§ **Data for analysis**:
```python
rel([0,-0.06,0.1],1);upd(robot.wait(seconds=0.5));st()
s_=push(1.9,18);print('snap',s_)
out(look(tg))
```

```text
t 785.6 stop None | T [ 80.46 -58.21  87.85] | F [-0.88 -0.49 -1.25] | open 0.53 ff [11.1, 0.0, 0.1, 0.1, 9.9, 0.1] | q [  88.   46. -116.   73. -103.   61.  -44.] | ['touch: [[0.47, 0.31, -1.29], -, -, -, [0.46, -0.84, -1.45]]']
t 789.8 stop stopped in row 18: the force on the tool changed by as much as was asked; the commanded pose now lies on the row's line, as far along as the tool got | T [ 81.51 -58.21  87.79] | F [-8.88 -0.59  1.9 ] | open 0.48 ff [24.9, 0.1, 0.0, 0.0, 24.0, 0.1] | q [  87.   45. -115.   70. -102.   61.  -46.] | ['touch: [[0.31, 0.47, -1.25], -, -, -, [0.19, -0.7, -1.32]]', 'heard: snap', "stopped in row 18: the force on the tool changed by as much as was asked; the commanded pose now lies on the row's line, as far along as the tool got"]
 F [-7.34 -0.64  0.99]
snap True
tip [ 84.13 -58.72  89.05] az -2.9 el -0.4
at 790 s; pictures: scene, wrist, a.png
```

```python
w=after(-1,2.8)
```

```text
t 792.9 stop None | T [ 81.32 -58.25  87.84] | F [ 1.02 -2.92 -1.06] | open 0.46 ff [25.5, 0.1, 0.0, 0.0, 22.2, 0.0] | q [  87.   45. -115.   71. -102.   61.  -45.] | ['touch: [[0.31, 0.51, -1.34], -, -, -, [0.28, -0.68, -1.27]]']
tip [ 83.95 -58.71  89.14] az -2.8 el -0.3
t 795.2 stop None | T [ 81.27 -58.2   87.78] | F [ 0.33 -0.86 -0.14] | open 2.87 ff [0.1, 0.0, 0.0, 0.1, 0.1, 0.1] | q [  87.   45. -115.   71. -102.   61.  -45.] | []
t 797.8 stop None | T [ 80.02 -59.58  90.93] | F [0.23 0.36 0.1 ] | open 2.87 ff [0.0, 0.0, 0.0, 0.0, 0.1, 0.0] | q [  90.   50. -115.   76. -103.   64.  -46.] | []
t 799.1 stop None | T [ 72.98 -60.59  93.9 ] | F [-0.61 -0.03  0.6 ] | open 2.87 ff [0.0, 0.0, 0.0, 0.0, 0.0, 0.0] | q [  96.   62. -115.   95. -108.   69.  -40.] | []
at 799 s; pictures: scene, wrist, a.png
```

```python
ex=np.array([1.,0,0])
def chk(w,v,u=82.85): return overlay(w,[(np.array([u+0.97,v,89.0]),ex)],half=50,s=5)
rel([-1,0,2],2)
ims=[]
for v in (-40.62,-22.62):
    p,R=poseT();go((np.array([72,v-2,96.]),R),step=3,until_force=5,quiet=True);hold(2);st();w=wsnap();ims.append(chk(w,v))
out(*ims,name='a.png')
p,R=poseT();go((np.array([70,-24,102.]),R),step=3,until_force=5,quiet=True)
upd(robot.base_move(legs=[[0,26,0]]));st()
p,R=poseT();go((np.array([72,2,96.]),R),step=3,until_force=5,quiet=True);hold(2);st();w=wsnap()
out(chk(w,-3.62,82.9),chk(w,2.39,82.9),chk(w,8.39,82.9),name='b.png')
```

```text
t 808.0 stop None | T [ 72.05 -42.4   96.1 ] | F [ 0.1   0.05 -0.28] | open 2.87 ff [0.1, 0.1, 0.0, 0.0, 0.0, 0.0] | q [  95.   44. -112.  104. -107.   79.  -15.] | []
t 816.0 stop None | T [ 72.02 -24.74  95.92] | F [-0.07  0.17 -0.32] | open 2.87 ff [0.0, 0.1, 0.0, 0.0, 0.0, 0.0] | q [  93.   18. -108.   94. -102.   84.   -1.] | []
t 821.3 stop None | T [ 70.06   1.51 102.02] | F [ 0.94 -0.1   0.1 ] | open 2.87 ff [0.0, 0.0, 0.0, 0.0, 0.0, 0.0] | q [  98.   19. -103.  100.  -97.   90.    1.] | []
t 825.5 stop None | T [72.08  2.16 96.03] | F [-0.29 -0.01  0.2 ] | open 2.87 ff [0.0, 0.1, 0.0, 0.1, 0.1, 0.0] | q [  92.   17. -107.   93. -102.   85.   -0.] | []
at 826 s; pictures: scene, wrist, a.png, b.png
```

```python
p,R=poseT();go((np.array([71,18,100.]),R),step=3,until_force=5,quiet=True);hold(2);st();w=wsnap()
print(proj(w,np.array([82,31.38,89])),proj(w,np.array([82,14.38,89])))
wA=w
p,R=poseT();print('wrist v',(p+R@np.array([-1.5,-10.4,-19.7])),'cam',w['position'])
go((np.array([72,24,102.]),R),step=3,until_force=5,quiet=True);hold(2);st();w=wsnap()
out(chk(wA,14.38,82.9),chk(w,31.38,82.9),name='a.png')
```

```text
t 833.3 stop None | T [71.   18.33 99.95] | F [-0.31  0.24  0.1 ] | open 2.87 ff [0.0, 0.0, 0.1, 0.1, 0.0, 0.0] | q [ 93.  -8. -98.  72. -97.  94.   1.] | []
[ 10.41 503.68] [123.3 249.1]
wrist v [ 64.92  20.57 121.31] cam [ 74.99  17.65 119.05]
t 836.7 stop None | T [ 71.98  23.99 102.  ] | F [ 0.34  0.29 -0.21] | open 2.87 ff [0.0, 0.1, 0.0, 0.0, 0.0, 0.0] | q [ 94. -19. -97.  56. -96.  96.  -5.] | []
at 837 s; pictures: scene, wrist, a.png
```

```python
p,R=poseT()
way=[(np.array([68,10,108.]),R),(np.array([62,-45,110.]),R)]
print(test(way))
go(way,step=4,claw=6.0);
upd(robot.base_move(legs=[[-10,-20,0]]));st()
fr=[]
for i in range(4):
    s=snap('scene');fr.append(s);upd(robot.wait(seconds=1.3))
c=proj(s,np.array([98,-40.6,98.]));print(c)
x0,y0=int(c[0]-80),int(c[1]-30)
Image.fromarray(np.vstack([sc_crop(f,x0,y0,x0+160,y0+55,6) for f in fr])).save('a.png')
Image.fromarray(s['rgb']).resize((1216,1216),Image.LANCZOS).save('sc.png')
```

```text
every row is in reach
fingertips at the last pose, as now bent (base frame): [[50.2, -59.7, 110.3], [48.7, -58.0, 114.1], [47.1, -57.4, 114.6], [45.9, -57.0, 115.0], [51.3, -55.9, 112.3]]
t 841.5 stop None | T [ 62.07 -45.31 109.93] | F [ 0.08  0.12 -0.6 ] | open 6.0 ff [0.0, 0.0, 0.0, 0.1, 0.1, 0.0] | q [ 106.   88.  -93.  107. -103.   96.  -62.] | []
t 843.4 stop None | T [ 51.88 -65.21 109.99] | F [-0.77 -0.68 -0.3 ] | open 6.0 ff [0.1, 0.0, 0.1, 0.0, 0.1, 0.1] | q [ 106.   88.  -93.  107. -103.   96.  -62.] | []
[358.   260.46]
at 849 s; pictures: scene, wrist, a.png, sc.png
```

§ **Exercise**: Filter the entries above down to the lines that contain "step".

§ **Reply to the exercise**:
    p,R=poseT();go((np.array([72,v-2,96.]),R),step=3,until_force=5,quiet=True);hold(2);st();w=wsnap();ims.append(chk(w,v))
p,R=poseT();go((np.array([70,-24,102.]),R),step=3,until_force=5,quiet=True)
p,R=poseT();go((np.array([72,2,96.]),R),step=3,until_force=5,quiet=True);hold(2);st();w=wsnap()
p,R=poseT();go((np.array([71,18,100.]),R),step=3,until_force=5,quiet=True);hold(2);st();w=wsnap()
go((np.array([72,24,102.]),R),step=3,until_force=5,quiet=True);hold(2);st();w=wsnap()
go(way,step=4,claw=6.0);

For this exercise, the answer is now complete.